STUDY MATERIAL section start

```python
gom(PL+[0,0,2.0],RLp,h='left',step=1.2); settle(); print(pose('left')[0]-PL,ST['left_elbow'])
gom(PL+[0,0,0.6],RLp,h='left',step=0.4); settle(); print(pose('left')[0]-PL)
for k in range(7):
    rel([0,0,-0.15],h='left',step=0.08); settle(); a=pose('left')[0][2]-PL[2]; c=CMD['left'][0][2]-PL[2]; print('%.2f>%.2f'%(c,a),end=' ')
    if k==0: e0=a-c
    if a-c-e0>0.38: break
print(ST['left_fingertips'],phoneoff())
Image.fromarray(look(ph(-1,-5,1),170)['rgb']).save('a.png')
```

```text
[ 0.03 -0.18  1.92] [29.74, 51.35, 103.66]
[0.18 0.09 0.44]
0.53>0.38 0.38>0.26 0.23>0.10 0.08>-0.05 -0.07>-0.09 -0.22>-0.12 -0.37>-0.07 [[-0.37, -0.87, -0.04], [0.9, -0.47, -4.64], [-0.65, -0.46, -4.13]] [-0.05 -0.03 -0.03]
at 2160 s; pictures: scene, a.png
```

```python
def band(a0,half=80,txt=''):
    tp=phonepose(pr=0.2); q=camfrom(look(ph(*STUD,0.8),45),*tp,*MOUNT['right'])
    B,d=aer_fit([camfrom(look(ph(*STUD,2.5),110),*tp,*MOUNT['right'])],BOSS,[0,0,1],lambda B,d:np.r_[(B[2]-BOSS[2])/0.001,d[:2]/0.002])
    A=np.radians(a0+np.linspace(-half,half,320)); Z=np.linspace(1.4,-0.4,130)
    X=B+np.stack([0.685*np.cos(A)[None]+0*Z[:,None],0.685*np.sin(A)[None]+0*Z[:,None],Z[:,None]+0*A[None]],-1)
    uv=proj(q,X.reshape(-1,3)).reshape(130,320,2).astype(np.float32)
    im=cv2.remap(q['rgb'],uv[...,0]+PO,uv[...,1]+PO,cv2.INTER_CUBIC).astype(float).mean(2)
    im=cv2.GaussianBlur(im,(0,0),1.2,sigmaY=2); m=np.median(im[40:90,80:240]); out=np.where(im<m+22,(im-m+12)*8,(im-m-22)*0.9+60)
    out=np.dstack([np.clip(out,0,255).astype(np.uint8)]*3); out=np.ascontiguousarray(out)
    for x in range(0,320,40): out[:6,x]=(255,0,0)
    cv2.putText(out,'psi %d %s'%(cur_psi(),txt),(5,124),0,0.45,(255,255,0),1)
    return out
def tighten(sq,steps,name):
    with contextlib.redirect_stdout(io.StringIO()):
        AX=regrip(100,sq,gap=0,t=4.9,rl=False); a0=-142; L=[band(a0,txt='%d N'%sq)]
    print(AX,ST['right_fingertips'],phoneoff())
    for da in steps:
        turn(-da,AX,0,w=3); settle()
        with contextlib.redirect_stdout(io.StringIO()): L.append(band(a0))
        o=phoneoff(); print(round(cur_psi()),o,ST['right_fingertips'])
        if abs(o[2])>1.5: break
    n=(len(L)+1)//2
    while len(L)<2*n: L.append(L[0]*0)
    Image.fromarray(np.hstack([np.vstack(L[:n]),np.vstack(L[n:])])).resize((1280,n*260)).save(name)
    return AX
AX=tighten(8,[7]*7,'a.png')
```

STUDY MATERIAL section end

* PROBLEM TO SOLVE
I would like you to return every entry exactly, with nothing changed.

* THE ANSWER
```python
gom(PL+[0,0,2.0],RLp,h='left',step=1.2); settle(); print(pose('left')[0]-PL,ST['left_elbow'])
gom(PL+[0,0,0.6],RLp,h='left',step=0.4); settle(); print(pose('left')[0]-PL)
for k in range(7):
    rel([0,0,-0.15],h='left',step=0.08); settle(); a=pose('left')[0][2]-PL[2]; c=CMD['left'][0][2]-PL[2]; print('%.2f>%.2f'%(c,a),end=' ')
    if k==0: e0=a-c
    if a-c-e0>0.38: break
print(ST['left_fingertips'],phoneoff())
Image.fromarray(look(ph(-1,-5,1),170)['rgb']).save('a.png')
```

```text
[ 0.03 -0.18  1.92] [29.74, 51.35, 103.66]
[0.18 0.09 0.44]
0.53>0.38 0.38>0.26 0.23>0.10 0.08>-0.05 -0.07>-0.09 -0.22>-0.12 -0.37>-0.07 [[-0.37, -0.87, -0.04], [0.9, -0.47, -4.64], [-0.65, -0.46, -4.13]] [-0.05 -0.03 -0.03]
at 2160 s; pictures: scene, a.png
```

```python
def band(a0,half=80,txt=''):
    tp=phonepose(pr=0.2); q=camfrom(look(ph(*STUD,0.8),45),*tp,*MOUNT['right'])
    B,d=aer_fit([camfrom(look(ph(*STUD,2.5),110),*tp,*MOUNT['right'])],BOSS,[0,0,1],lambda B,d:np.r_[(B[2]-BOSS[2])/0.001,d[:2]/0.002])
    A=np.radians(a0+np.linspace(-half,half,320)); Z=np.linspace(1.4,-0.4,130)
    X=B+np.stack([0.685*np.cos(A)[None]+0*Z[:,None],0.685*np.sin(A)[None]+0*Z[:,None],Z[:,None]+0*A[None]],-1)
    uv=proj(q,X.reshape(-1,3)).reshape(130,320,2).astype(np.float32)
    im=cv2.remap(q['rgb'],uv[...,0]+PO,uv[...,1]+PO,cv2.INTER_CUBIC).astype(float).mean(2)
    im=cv2.GaussianBlur(im,(0,0),1.2,sigmaY=2); m=np.median(im[40:90,80:240]); out=np.where(im<m+22,(im-m+12)*8,(im-m-22)*0.9+60)
    out=np.dstack([np.clip(out,0,255).astype(np.uint8)]*3); out=np.ascontiguousarray(out)
    for x in range(0,320,40): out[:6,x]=(255,0,0)
    cv2.putText(out,'psi %d %s'%(cur_psi(),txt),(5,124),0,0.45,(255,255,0),1)
    return out
def tighten(sq,steps,name):
    with contextlib.redirect_stdout(io.StringIO()):
        AX=regrip(100,sq,gap=0,t=4.9,rl=False); a0=-142; L=[band(a0,txt='%d N'%sq)]
    print(AX,ST['right_fingertips'],phoneoff())
    for da in steps:
        turn(-da,AX,0,w=3); settle()
        with contextlib.redirect_stdout(io.StringIO()): L.append(band(a0))
        o=phoneoff(); print(round(cur_psi()),o,ST['right_fingertips'])
        if abs(o[2])>1.5: break
    n=(len(L)+1)//2
    while len(L)<2*n: L.append(L[0]*0)
    Image.fromarray(np.hstack([np.vstack(L[:n]),np.vstack(L[n:])])).resize((1280,n*260)).save(name)
    return AX
AX=tighten(8,[7]*7,'a.png')
```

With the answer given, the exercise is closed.